La genèse d’un roman post-apocalyptique
Tiens ? En écrivant cette phrase, je me dis que, même inconsciemment, j’écris par références interposées. En effet la Genèse, premier livre de la bible, marque de son empreinte le début de l’Ancien Testament. Quant au livre de l’Apocalypse, appelé aussi Révélation de Jésus-Christ, il constitue l’ultime et dernière partie de la bible, du Nouveau Testament plus précisément.
Voilà bien l’Alpha et l’Omega, le premier et le dernier, d’un grand tout qui entend nous révéler une certaine histoire de notre humanité. Mais ceci est un autre débat.

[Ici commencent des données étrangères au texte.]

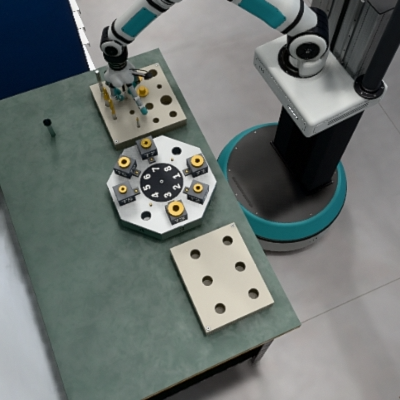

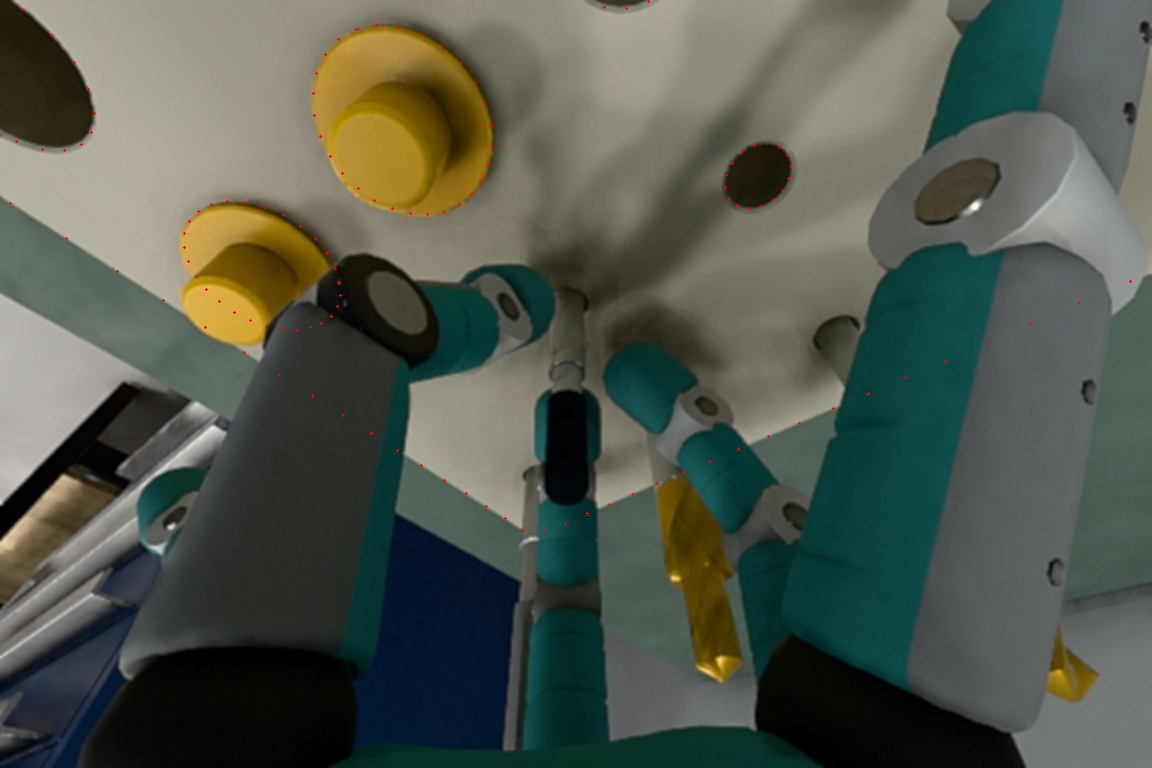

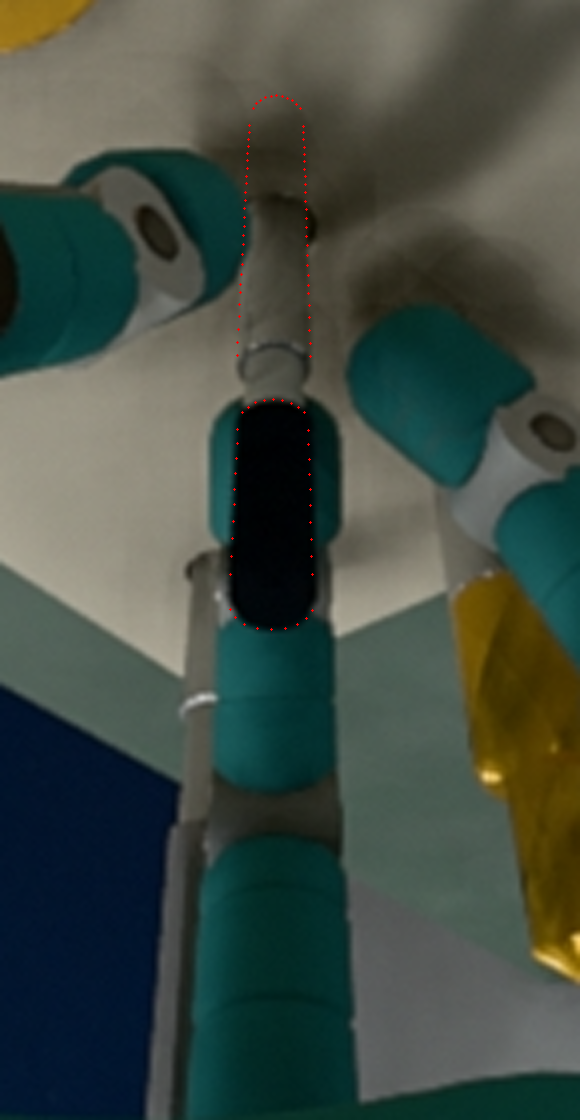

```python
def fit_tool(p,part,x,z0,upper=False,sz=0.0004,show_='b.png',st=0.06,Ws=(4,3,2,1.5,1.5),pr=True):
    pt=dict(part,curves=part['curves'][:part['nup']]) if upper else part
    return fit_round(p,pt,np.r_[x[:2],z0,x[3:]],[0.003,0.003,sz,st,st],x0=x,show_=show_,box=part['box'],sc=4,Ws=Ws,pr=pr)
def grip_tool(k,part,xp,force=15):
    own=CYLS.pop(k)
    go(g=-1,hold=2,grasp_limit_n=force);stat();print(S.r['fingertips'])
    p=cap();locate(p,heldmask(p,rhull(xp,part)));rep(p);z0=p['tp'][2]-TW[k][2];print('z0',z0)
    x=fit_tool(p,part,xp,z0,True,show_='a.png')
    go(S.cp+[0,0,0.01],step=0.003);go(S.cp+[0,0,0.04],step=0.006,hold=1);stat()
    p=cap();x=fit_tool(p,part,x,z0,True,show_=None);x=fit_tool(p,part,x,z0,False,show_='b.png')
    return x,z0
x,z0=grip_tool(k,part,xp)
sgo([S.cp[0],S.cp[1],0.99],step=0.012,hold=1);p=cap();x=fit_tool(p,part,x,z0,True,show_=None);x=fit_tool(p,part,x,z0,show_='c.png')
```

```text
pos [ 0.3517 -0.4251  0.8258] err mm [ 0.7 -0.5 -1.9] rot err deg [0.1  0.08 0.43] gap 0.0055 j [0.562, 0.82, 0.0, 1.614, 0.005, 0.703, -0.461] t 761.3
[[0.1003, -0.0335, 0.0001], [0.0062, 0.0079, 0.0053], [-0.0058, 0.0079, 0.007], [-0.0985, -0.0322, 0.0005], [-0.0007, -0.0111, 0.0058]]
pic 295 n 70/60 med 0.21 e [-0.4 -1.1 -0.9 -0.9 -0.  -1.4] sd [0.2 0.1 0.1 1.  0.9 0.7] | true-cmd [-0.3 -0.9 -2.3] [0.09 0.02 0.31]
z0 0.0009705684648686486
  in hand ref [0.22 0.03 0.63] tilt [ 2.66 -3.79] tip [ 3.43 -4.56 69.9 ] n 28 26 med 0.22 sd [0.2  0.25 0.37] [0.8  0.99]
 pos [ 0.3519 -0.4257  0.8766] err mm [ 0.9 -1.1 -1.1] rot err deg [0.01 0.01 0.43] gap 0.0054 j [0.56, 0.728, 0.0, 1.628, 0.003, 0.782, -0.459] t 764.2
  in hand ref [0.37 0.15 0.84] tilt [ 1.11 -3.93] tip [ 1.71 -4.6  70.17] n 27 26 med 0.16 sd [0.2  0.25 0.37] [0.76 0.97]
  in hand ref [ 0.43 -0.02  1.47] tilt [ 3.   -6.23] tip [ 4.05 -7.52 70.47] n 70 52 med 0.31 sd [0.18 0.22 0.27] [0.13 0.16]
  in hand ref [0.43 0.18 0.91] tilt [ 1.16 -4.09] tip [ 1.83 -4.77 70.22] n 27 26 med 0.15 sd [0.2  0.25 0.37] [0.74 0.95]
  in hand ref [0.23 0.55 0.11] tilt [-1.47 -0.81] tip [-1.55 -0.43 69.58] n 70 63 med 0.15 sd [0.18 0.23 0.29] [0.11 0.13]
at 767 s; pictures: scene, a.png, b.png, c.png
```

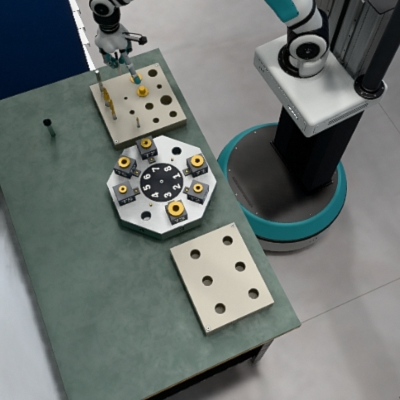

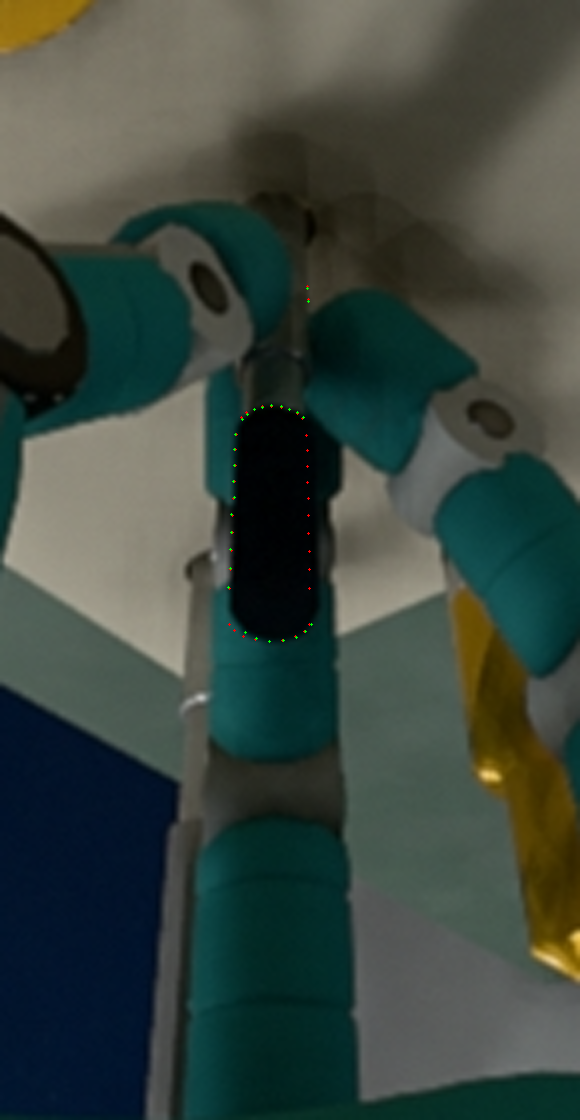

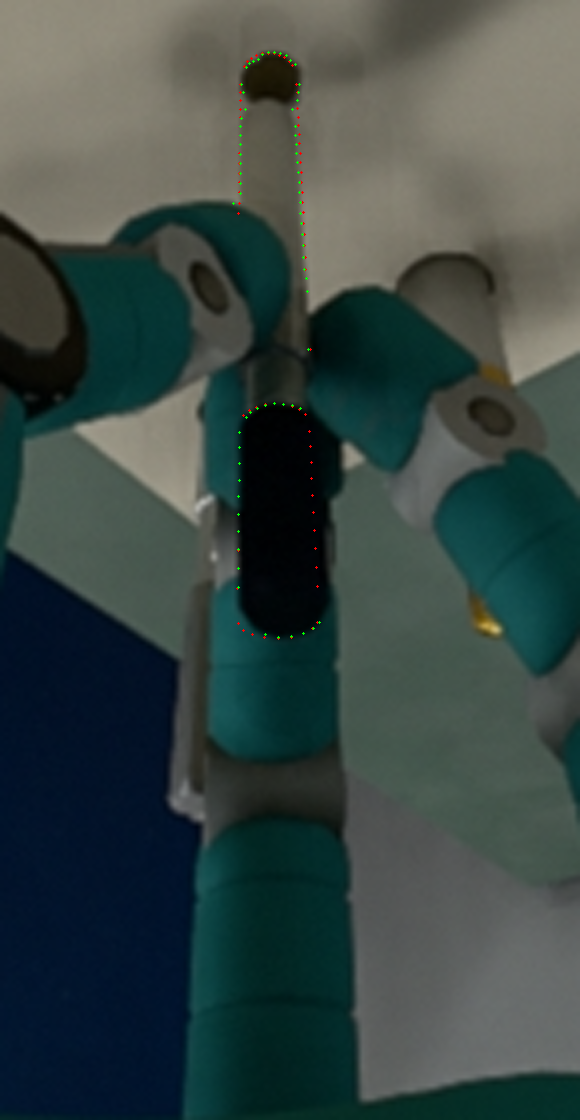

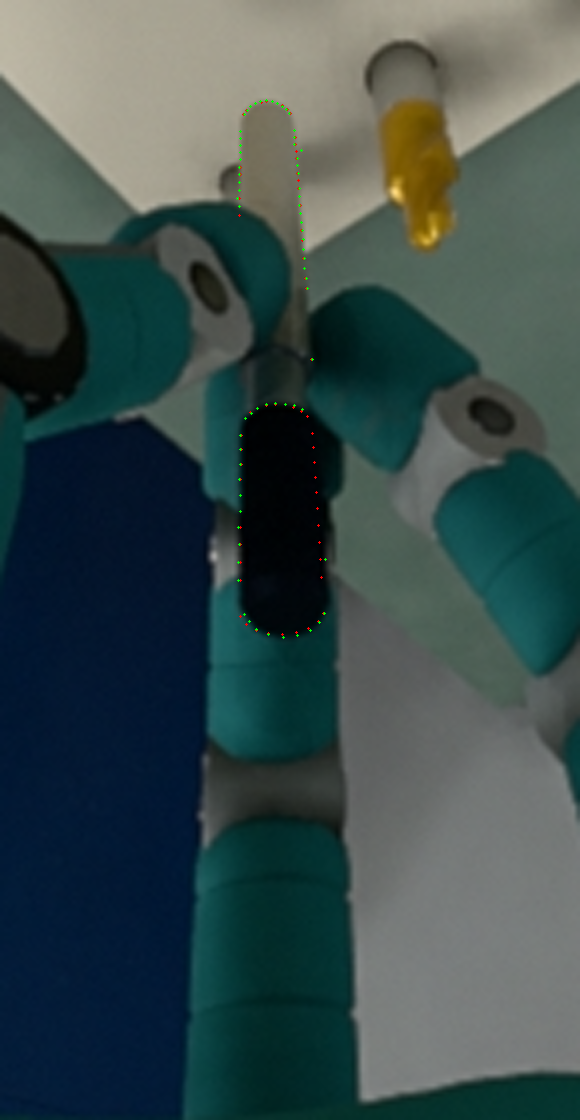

Pour en revenir au roman l’Apocalypse de Roger, tout a commencé il y a une dizaine d’années. Fourbissant mes premières armes d’apprenti auteur au sein d’un atelier d’écriture, dont je ne me souviens plus du nom, notre maître d’écriture nous avait proposé un thème intitulé « Changement de règles ». Il fallait décrire un personnage, peu importait son époque, respectueux des règles et qui, un jour, allait être confronté à un changement profond. Comment allait-il se comporter ? Allait-il respecter ce nouveau canon politique, ce nouvel idéal selon les responsables du moment ? Ou bien allait-il finir par se rebeller, considérant ces règles inhumaines, et tentant à sa manière de changer les choses ?
Voilà bien un vaste sujet. Quoi écrire ? Après quelques jours de réflexions – intenses les réflexions ! ☺ –, je me suis dit que mon protagoniste devait être confronté à une situation très forte. Quelque chose qui devait changer radicalement son point de vue sur ses congénères et qui devait ébranler son sacro-saint respect des règles. Jusqu’à quel point allait-il supporter l’insupportable ? Et finirait-il en fin de compte par se rebeller contre l’ordre établi en renversant la situation à cause de, ou grâce à, une apocalypse ? Mot qui évoque une catastrophe majeure, la fin du monde – dans mon histoire la fin de son monde –, mais dont le sens premier signifie aussi révélation.
J’ai donc choisi dans notre histoire contemporaine l’innommable que l’on a pourtant nommé « Holocauste ».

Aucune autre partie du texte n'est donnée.